None of this is meant to make anyone feel guilty about their shopping extravaganzas but merely to serve as a reminder that in all our hullabaloo of shopping and holiday fervor, we should try to keep our humanity intact. Understand that while we are trying to get our deals in, so is everyone else, and the hard-working store clerks who don’t get Black Friday off, or Thanksgiving for that matter, are simply trying to make a living.

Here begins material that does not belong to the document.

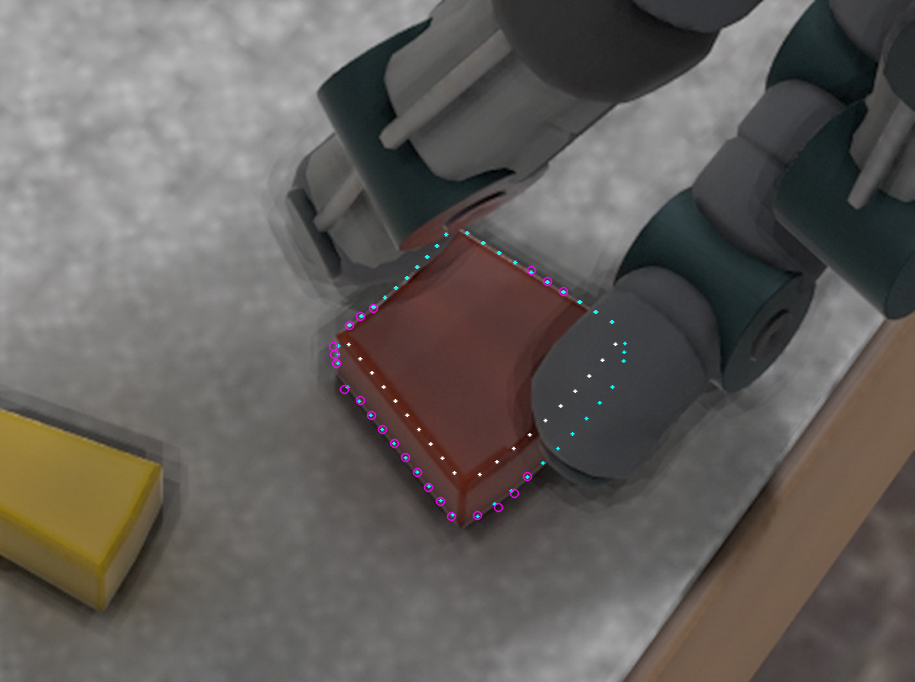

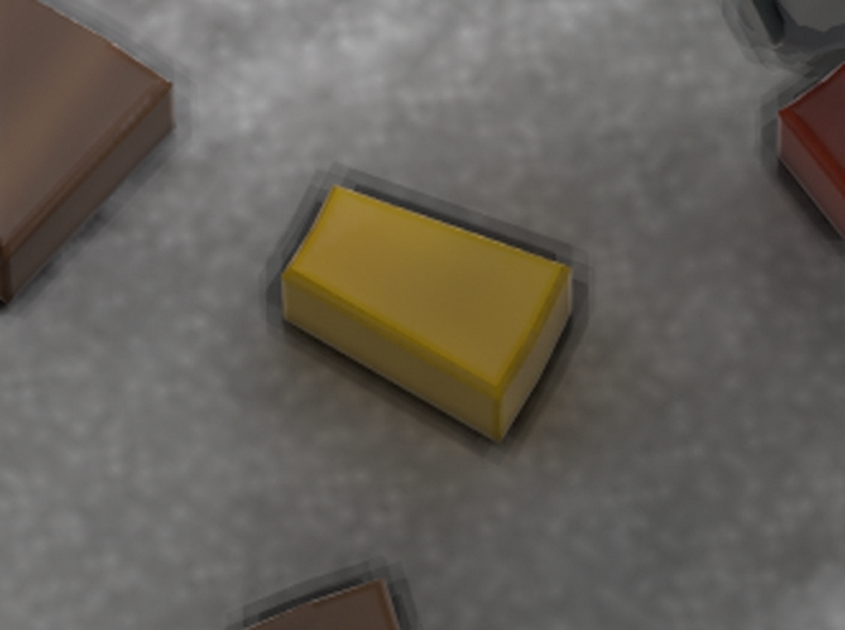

As one redditor demonstrated by asking others to share Black Friday stories, the day can truly bring out the worst in some people. The following were some people describing their best and worst Black Friday stories:

eddiemarsattacks

A lady called 911 because we wouldn’t price match with best buy. The police came and arrested her for misusing the emergency service.

pandacoot

Today, one of our male customers hit another male customer upside the head with a crock pot. What were they fighting over? The crock pot. Both customers had to be dragged out of the store by the police.

DorotheaDix

I watched 2 grown men have a fist fight over hot wheel cars. Cops were called for that one.

But of course, even in times of chaos, not everyone is narrowly focused on snagging the latest whatever:

jfrizzera

Was working at a clothing store and we were slammed all day, a customer overheard my manager say I couldn’t take lunch and to, “Work through it.” She came back with sandwiches for me and my coworkers, plus drinks.

Here’s to a happy, humane, and safe Black Friday. And just remember, if you miss a deal on Friday, there’s always Cyber Monday. Because we really just don’t have enough days or reasons for sales to buy all the things we want.